Сверху подсохшая корка — а под ней таится вязкая засасывающая жижа!
Если бы я поторопилась и все-таки сделала тот роковой шаг, то моя участь оказалась бы не лучше, чем у этой лошадки.
Я ничем не могла ей помочь. А зрелище было настолько ужасным, что, подхватив Диди, я бросилась прочь.
…Очевидно, лошадь была там уже не один день. Тонны вязкого хлюпающего ила медленно, но верно затягивали попавшее в ловушку животное. Па поверхности оставалась уже только голова.
Но откуда тут лошадь, если нет людей, нет селений и жилья?
Может, это дикая лошадь? Все-таки я не настолько сильна в зоологии, чтобы понять, чем дикая лошадь отличается от прирученной, домашней.
Как она там оказалась? Возможно, сгоряча? Убегая от кого-то?
Но от кого животное убегало?!
Значит, здесь есть все-таки и те, кто охотится на «трепещущую плоть», а не только мирно пощипывает травку?
День двадцатый
Я все время вспоминаю эту лошадиную голову.
Животное явно от кого-то убегало. И было, по всей видимости, напугано до ужаса — иначе не угодило бы в смертельную ловушку!
Поэтому с самого утра я внимательно вглядываюсь в окружающие меня горы.

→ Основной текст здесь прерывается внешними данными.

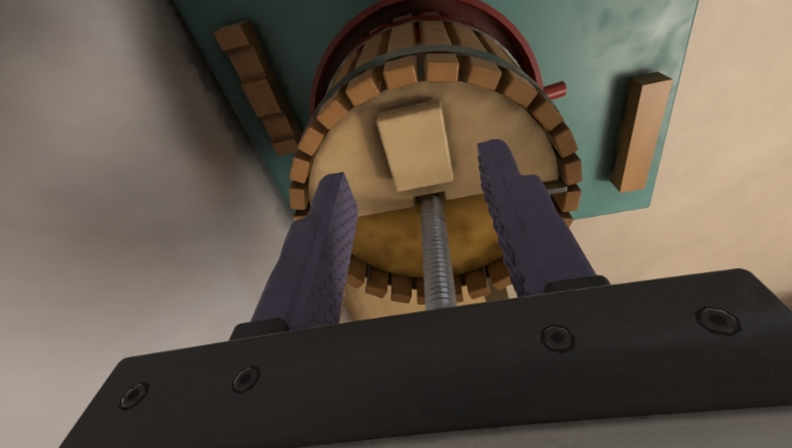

Мое внимание привлекает Скалистая. Местность у ее подножия, кстати говоря, совершенно не обследована мною. Гора кажется такой неприступной.
Забираться на Скалистую я тем более не решаюсь — хорошо помню про лодыжку. Не хватает мне снова «обезножить»!
Но сегодня я долго-долго рассматриваю уступы Скалистой.
И вот чудеса… Неожиданно я обнаруживаю некие пятна! Да, да, странные движущиеся пятна… Да, это так… Эти пятна, безусловно, не стоят на одном месте. Они перемещаются.
Мне даже показалось, что это было нечто белесое, червю подобное. И это «нечто», скользнув по скалистому уступу, исчезло. Может быть, в горной расселине или пещере? Снизу, на таком расстоянии, мне не видно… Был бы бинокль или подзорная труба! Потом пятно снова появилось. И опять исчезло.
Вот оно как… Я вглядываюсь в серую поверхность скал до рези в глазах.
Они исчезают, они появляются и снова исчезают…
Отчего они наводят на меня такой страх?
День двадцать первый
Все! Забыть, забыть, забыть…
Забыть о страшном, об ужасном. Забыть эту лошадиную голову и снова вернуться к своим прерванным прекрасным и убаюкивающим душу занятиям. Снова — к цветам…
Все-таки часы, которые я провела в музее природоведения в обществе профессора Горчицкого, не прошли даром.
Да, да. Благодаря им я и узнала ее… По моим скромным и довольно дилетантским предположениям, это была ярко-красная орхидея Polystachya kermesina.
Я обнаружила ее на склоне Двуглавой.
Удивительно красивый цветок. Я решила не срывать ее, боясь, что цветок потеряет свою свежесть и умрет прежде, чем я успею его зарисовать. Завтра вместе с Диди и красками с утра пораньше мы отправимся к нашей прекрасной «натурщице».
День двадцать второй
Позавтракав сандвичем с консервированным мясом и корнишонами и напившись от души кофе, я отправилась на тенистый склон Двуглавой горы, где давеча приметила удивительной красоты цветок.
Сначала я просто молча любовалась им… А потом принялась за дело.
Пока я рисовала, стая небольших красивых птиц — по-моему, это были зеленые пеночки — вдруг поднялась с земли и несколько взволнованно, как мне показалось, крича, полетела куда-то в сторону Черной.